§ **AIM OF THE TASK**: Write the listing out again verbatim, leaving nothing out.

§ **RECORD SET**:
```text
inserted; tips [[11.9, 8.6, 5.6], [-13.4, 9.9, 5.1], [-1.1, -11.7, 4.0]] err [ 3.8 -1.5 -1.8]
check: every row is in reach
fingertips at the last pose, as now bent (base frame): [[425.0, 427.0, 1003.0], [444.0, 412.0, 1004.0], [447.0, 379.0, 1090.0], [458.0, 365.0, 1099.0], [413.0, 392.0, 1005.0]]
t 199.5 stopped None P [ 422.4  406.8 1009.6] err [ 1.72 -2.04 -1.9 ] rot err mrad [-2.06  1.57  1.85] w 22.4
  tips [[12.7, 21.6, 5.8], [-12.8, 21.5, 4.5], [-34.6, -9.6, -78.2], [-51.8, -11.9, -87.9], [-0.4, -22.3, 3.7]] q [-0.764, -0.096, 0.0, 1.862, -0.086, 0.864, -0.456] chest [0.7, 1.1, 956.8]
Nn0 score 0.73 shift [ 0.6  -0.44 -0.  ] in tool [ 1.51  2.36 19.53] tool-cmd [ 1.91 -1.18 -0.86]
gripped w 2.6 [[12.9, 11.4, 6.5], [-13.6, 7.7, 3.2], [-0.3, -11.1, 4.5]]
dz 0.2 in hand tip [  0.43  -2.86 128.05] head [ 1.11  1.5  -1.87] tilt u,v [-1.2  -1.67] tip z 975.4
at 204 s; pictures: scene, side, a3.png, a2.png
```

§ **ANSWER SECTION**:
```text
inserted; tips [[11.9, 8.6, 5.6], [-13.4, 9.9, 5.1], [-1.1, -11.7, 4.0]] err [ 3.8 -1.5 -1.8]
check: every row is in reach
fingertips at the last pose, as now bent (base frame): [[425.0, 427.0, 1003.0], [444.0, 412.0, 1004.0], [447.0, 379.0, 1090.0], [458.0, 365.0, 1099.0], [413.0, 392.0, 1005.0]]
t 199.5 stopped None P [ 422.4  406.8 1009.6] err [ 1.72 -2.04 -1.9 ] rot err mrad [-2.06  1.57  1.85] w 22.4
  tips [[12.7, 21.6, 5.8], [-12.8, 21.5, 4.5], [-34.6, -9.6, -78.2], [-51.8, -11.9, -87.9], [-0.4, -22.3, 3.7]] q [-0.764, -0.096, 0.0, 1.862, -0.086, 0.864, -0.456] chest [0.7, 1.1, 956.8]
Nn0 score 0.73 shift [ 0.6  -0.44 -0.  ] in tool [ 1.51  2.36 19.53] tool-cmd [ 1.91 -1.18 -0.86]
gripped w 2.6 [[12.9, 11.4, 6.5], [-13.6, 7.7, 3.2], [-0.3, -11.1, 4.5]]
dz 0.2 in hand tip [  0.43  -2.86 128.05] head [ 1.11  1.5  -1.87] tilt u,v [-1.2  -1.67] tip z 975.4
at 204 s; pictures: scene, side, a3.png, a2.png
```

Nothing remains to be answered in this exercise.